Pertimbangan berat orangtua memilihkan jurusan untuk anaknya biasanya
berkutat di persoalan prospek karir di masa depan. Mereka jeli melihat
karir-karir yang sekiranya bakal memberikan jaminan karir bagus untuk anaknya.
Jadi, sang anak pun diminta memilih jurusan-jurusan itu. Sebab, bagaimanapun
namanya orangtua selalu menginginkan anaknya memiliki kehidupan yang
berhasil. Mereka cemas jika anaknya kelak tidak memiliki kehidupan yang
sukses. Mereka takut hidup anaknya terlunta-lunta. Mereka ingin anaknya hidup
berkecukupan. Para orangtua biasanya berprinsip: “Tidak apa-apa kami hidup susah
demi anak. Yang penting anak-anak kami kuliah di tempat bagus agar kelak
memiliki kehidupan lebih baik ketimbang kami.” Nah, mengerti bukan, mengapa
para orangtua ingin agar anaknya mengambil jurusan yang lebih memberikan
prospek karir cerah di masa depan?
8. Perlawanan
atau kemandirian
Sebagian orang memilih jurusan
dengan tujuan untuk melakukan perlawanan terhadap orangtua. Mereka sengaja
memilih jurusan yang tidak dikehendaki orangtua dan kuliah di Perguruan Tinggi
yang juga tidak diinginkan orangtua. Mereka ingin menunjukkan kemandiriannya.
Apabila kemudian orangtua justru mendukung pilihan jurusannya, mereka justru
beralih minat ke jurusan lainnya. Mereka berprinsip: “Jurusan apapun bagus
untukku, asalkan bukan jurusan yang dimaui orangtuaku.” Jadi, pertimbangan
mereka semata-mata agar bertentangan dengan kehendak orangtua. Biasanya, hal
tersebut terjadi pada orang-orang yang bermasalah dengan orangtuanya dan
menuduh orangtua sebagai sumber dari semua masalahnya. Mereka pun menentang
orangtua habis-habisan. Dengan gagah mereka memproklamasikan diri untuk tidak
mengikuti apa pun kemauan atau pertimbangan orangtua. Mereka bilang: “Ini
hidupku. Jangan campuri!”
9. Ketertarikan
sesaat
Suatu ketika, serombongan mahasiswa dari jurusan X
dari sebuah Universitas datang ke sekolah. Mereka menceritakan berbagai macam
tentang jurusan itu; cara masuknya, hal-hal yang menarik dari sana, hingga
prospek kerjanya di masa depan. Pada saat kelulusan, puluhan siswa di sekolah
itu berbondong-bondong mendaftar di jurusan X. Dari sisi para mahasiswa yang
berorasi itu, fenomena berbondong-bondongnya siswa mendaftar merupakan
keberhasilan misi. Pertanyaannya: apa yang terjadi dengan para siswa itu?

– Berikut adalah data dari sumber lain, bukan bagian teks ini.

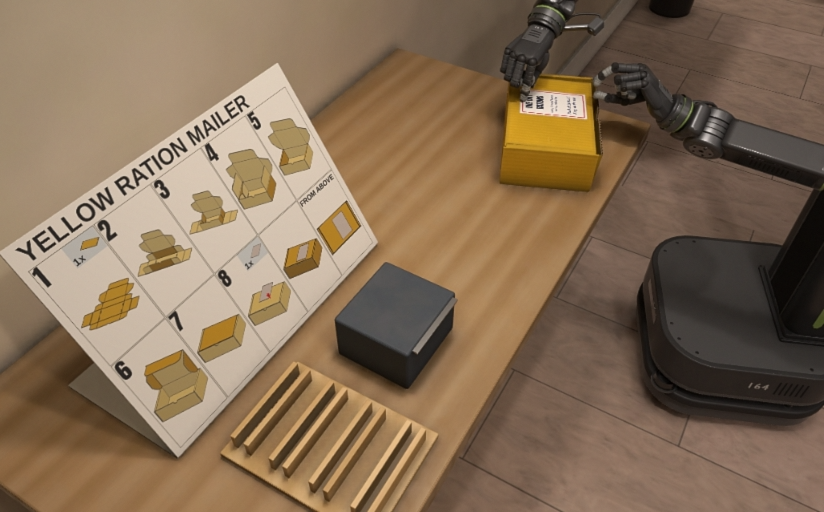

Jawabnya simpel: mereka tergoda.
Agak sedikit mengejutkan bahwa pertimbangan
memilih jurusan yang sedemikian krusial itu ternyata hanya berlandaskan rasa
ketergodaan sesaat. Proses psikologis yang mendasarinya tidak jauh berbeda
dengan penjual baju yang menggembor-gemborkan kehebatan suatu produk, lantas
kamu tertarik dan membelinya. Saat ada penjual lain yang lebih hebat
dalam merayu, kamu pun tertarik lagi dan kembali membelinya. Ketika datang
penjual lainnya dengan gaya membujuk yang lebih canggih, lagi-lagi kamu
membelinya.
Sumber ketergodaan tidak melulu orasi langsung dari
seseorang yang berasal dari jurusan. Lebih sering, ketergodaan itu datang dari
bacaan-bacaan. Membaca buku X tentang kisah jurusan Y, dia tertarik jurusan Y.

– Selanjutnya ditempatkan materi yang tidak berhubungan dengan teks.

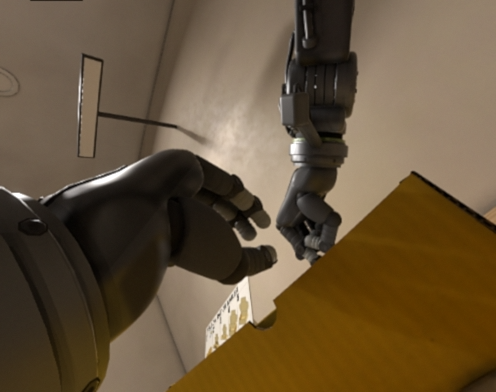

Membaca kisah orang berhasil dari jurusan K, dia tertarik jurusan K.
Demikian seterusnya. Jurusan yang paling menimbulkan rasa tergoda terdalam
adalah jurusan yang akan diambil.
Terkadang, ketergodaan sesaat itu memang tidak
membawa efek negatif karena ternyata jurusan itu yang memang paling pas untuk
dirinya. Akan tetapi, sering juga kurang pas karena sebenarnya itu bukan
jurusan yang sesuai untuknya.
10. Pertimbangan
kecocokan
Pertimbangan berikutnya adalah
pertimbangan kecocokan pribadi; baik dari sisi minat, nilai-nilai
pribadi, bakat, kepribadian maupun latar belakang keluarga. Mula-mula dicari
tahu profil pribadinya seperti apa. Lantas, dipilihlah jurusan terbaik
berdasarkan karakter pribadinya itu, plus disesuaikan dengan kekuatan dan
kelemahan diri yang dikombinasi dengan pertimbangan prospek karir. Bimbingan
karir semacam itulah yang biasanya dilakukan oleh para konselor karir.